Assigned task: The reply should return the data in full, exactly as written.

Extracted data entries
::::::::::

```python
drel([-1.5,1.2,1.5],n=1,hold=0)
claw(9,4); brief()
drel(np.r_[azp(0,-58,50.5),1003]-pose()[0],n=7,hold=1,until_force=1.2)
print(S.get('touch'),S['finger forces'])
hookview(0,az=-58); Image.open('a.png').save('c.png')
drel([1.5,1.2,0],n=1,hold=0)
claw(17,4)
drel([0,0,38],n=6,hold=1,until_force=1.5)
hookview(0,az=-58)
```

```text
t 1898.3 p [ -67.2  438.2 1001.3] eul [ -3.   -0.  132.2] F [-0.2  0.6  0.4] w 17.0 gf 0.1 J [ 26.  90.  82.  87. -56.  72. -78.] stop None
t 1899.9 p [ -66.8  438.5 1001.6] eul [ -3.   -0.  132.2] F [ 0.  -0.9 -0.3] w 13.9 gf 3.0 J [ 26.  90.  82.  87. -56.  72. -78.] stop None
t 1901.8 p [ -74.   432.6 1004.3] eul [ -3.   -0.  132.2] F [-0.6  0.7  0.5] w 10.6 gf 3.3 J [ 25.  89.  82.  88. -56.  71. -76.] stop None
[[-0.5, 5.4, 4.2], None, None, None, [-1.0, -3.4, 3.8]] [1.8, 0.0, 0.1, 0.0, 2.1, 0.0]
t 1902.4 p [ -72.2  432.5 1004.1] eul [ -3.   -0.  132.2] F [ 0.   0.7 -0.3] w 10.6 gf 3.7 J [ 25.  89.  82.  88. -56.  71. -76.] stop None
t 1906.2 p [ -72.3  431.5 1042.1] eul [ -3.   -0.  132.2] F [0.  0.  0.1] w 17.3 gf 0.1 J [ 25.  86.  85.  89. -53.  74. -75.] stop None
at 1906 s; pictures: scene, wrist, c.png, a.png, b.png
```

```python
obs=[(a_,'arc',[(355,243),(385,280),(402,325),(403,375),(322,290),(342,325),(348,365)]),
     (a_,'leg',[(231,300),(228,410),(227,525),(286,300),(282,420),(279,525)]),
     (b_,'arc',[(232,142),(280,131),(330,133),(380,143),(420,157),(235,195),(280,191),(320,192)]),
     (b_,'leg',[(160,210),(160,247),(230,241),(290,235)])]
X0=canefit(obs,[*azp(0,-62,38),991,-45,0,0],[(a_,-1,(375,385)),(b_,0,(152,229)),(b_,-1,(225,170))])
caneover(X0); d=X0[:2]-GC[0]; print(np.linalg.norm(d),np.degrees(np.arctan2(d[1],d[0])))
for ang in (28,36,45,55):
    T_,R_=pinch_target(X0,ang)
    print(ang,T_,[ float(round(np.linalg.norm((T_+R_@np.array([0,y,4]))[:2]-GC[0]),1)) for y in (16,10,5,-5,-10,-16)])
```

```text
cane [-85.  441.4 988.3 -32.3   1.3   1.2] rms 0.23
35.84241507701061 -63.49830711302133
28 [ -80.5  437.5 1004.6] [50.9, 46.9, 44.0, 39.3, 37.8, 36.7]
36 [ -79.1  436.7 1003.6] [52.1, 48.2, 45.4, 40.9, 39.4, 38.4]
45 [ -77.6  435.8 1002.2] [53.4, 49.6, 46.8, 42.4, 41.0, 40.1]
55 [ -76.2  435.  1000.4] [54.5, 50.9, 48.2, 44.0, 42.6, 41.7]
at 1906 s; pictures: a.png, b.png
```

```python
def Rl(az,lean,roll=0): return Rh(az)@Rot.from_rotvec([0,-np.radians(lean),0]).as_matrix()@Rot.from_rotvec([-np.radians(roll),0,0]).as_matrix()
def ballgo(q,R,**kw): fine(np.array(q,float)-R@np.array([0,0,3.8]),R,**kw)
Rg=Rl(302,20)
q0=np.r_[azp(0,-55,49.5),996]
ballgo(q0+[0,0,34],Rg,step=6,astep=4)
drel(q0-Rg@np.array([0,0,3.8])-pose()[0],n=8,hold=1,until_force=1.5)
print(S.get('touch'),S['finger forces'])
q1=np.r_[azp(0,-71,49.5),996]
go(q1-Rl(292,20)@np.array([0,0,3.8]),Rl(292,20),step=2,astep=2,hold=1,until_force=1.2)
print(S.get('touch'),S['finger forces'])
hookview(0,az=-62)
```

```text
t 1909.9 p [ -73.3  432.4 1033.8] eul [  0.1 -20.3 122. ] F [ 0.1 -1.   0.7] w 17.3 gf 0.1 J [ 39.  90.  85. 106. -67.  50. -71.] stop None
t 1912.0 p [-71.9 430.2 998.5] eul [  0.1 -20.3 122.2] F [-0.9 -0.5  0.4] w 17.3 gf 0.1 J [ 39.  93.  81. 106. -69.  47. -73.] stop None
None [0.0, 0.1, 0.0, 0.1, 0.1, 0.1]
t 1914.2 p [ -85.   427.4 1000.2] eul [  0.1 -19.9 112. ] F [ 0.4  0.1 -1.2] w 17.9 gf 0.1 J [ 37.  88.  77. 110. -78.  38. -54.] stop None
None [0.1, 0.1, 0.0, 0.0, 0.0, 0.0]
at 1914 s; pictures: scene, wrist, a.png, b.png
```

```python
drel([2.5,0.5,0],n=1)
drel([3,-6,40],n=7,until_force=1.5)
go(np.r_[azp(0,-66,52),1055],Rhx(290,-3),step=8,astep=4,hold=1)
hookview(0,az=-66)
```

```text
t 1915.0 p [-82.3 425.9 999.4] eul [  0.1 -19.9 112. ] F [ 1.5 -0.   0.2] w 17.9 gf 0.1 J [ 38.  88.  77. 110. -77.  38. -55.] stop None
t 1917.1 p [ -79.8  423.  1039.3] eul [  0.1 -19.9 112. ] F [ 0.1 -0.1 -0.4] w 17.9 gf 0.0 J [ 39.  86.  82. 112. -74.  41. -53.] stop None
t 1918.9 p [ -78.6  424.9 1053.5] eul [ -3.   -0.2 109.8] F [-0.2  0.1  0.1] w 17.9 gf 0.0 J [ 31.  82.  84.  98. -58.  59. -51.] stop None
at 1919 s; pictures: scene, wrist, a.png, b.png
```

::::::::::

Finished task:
```python
drel([-1.5,1.2,1.5],n=1,hold=0)
claw(9,4); brief()
drel(np.r_[azp(0,-58,50.5),1003]-pose()[0],n=7,hold=1,until_force=1.2)
print(S.get('touch'),S['finger forces'])
hookview(0,az=-58); Image.open('a.png').save('c.png')
drel([1.5,1.2,0],n=1,hold=0)
claw(17,4)
drel([0,0,38],n=6,hold=1,until_force=1.5)
hookview(0,az=-58)
```

```text
t 1898.3 p [ -67.2  438.2 1001.3] eul [ -3.   -0.  132.2] F [-0.2  0.6  0.4] w 17.0 gf 0.1 J [ 26.  90.  82.  87. -56.  72. -78.] stop None
t 1899.9 p [ -66.8  438.5 1001.6] eul [ -3.   -0.  132.2] F [ 0.  -0.9 -0.3] w 13.9 gf 3.0 J [ 26.  90.  82.  87. -56.  72. -78.] stop None
t 1901.8 p [ -74.   432.6 1004.3] eul [ -3.   -0.  132.2] F [-0.6  0.7  0.5] w 10.6 gf 3.3 J [ 25.  89.  82.  88. -56.  71. -76.] stop None
[[-0.5, 5.4, 4.2], None, None, None, [-1.0, -3.4, 3.8]] [1.8, 0.0, 0.1, 0.0, 2.1, 0.0]
t 1902.4 p [ -72.2  432.5 1004.1] eul [ -3.   -0.  132.2] F [ 0.   0.7 -0.3] w 10.6 gf 3.7 J [ 25.  89.  82.  88. -56.  71. -76.] stop None
t 1906.2 p [ -72.3  431.5 1042.1] eul [ -3.   -0.  132.2] F [0.  0.  0.1] w 17.3 gf 0.1 J [ 25.  86.  85.  89. -53.  74. -75.] stop None
at 1906 s; pictures: scene, wrist, c.png, a.png, b.png
```

```python
obs=[(a_,'arc',[(355,243),(385,280),(402,325),(403,375),(322,290),(342,325),(348,365)]),
     (a_,'leg',[(231,300),(228,410),(227,525),(286,300),(282,420),(279,525)]),
     (b_,'arc',[(232,142),(280,131),(330,133),(380,143),(420,157),(235,195),(280,191),(320,192)]),
     (b_,'leg',[(160,210),(160,247),(230,241),(290,235)])]
X0=canefit(obs,[*azp(0,-62,38),991,-45,0,0],[(a_,-1,(375,385)),(b_,0,(152,229)),(b_,-1,(225,170))])
caneover(X0); d=X0[:2]-GC[0]; print(np.linalg.norm(d),np.degrees(np.arctan2(d[1],d[0])))
for ang in (28,36,45,55):
    T_,R_=pinch_target(X0,ang)
    print(ang,T_,[ float(round(np.linalg.norm((T_+R_@np.array([0,y,4]))[:2]-GC[0]),1)) for y in (16,10,5,-5,-10,-16)])
```

```text
cane [-85.  441.4 988.3 -32.3   1.3   1.2] rms 0.23
35.84241507701061 -63.49830711302133
28 [ -80.5  437.5 1004.6] [50.9, 46.9, 44.0, 39.3, 37.8, 36.7]
36 [ -79.1  436.7 1003.6] [52.1, 48.2, 45.4, 40.9, 39.4, 38.4]
45 [ -77.6  435.8 1002.2] [53.4, 49.6, 46.8, 42.4, 41.0, 40.1]
55 [ -76.2  435.  1000.4] [54.5, 50.9, 48.2, 44.0, 42.6, 41.7]
at 1906 s; pictures: a.png, b.png
```

```python
def Rl(az,lean,roll=0): return Rh(az)@Rot.from_rotvec([0,-np.radians(lean),0]).as_matrix()@Rot.from_rotvec([-np.radians(roll),0,0]).as_matrix()
def ballgo(q,R,**kw): fine(np.array(q,float)-R@np.array([0,0,3.8]),R,**kw)
Rg=Rl(302,20)
q0=np.r_[azp(0,-55,49.5),996]
ballgo(q0+[0,0,34],Rg,step=6,astep=4)
drel(q0-Rg@np.array([0,0,3.8])-pose()[0],n=8,hold=1,until_force=1.5)
print(S.get('touch'),S['finger forces'])
q1=np.r_[azp(0,-71,49.5),996]
go(q1-Rl(292,20)@np.array([0,0,3.8]),Rl(292,20),step=2,astep=2,hold=1,until_force=1.2)
print(S.get('touch'),S['finger forces'])
hookview(0,az=-62)
```

```text
t 1909.9 p [ -73.3  432.4 1033.8] eul [  0.1 -20.3 122. ] F [ 0.1 -1.   0.7] w 17.3 gf 0.1 J [ 39.  90.  85. 106. -67.  50. -71.] stop None
t 1912.0 p [-71.9 430.2 998.5] eul [  0.1 -20.3 122.2] F [-0.9 -0.5  0.4] w 17.3 gf 0.1 J [ 39.  93.  81. 106. -69.  47. -73.] stop None
None [0.0, 0.1, 0.0, 0.1, 0.1, 0.1]
t 1914.2 p [ -85.   427.4 1000.2] eul [  0.1 -19.9 112. ] F [ 0.4  0.1 -1.2] w 17.9 gf 0.1 J [ 37.  88.  77. 110. -78.  38. -54.] stop None
None [0.1, 0.1, 0.0, 0.0, 0.0, 0.0]
at 1914 s; pictures: scene, wrist, a.png, b.png
```

```python
drel([2.5,0.5,0],n=1)
drel([3,-6,40],n=7,until_force=1.5)
go(np.r_[azp(0,-66,52),1055],Rhx(290,-3),step=8,astep=4,hold=1)
hookview(0,az=-66)
```

```text
t 1915.0 p [-82.3 425.9 999.4] eul [  0.1 -19.9 112. ] F [ 1.5 -0.   0.2] w 17.9 gf 0.1 J [ 38.  88.  77. 110. -77.  38. -55.] stop None
t 1917.1 p [ -79.8  423.  1039.3] eul [  0.1 -19.9 112. ] F [ 0.1 -0.1 -0.4] w 17.9 gf 0.0 J [ 39.  86.  82. 112. -74.  41. -53.] stop None
t 1918.9 p [ -78.6  424.9 1053.5] eul [ -3.   -0.2 109.8] F [-0.2  0.1  0.1] w 17.9 gf 0.0 J [ 31.  82.  84.  98. -58.  59. -51.] stop None
at 1919 s; pictures: scene, wrist, a.png, b.png
```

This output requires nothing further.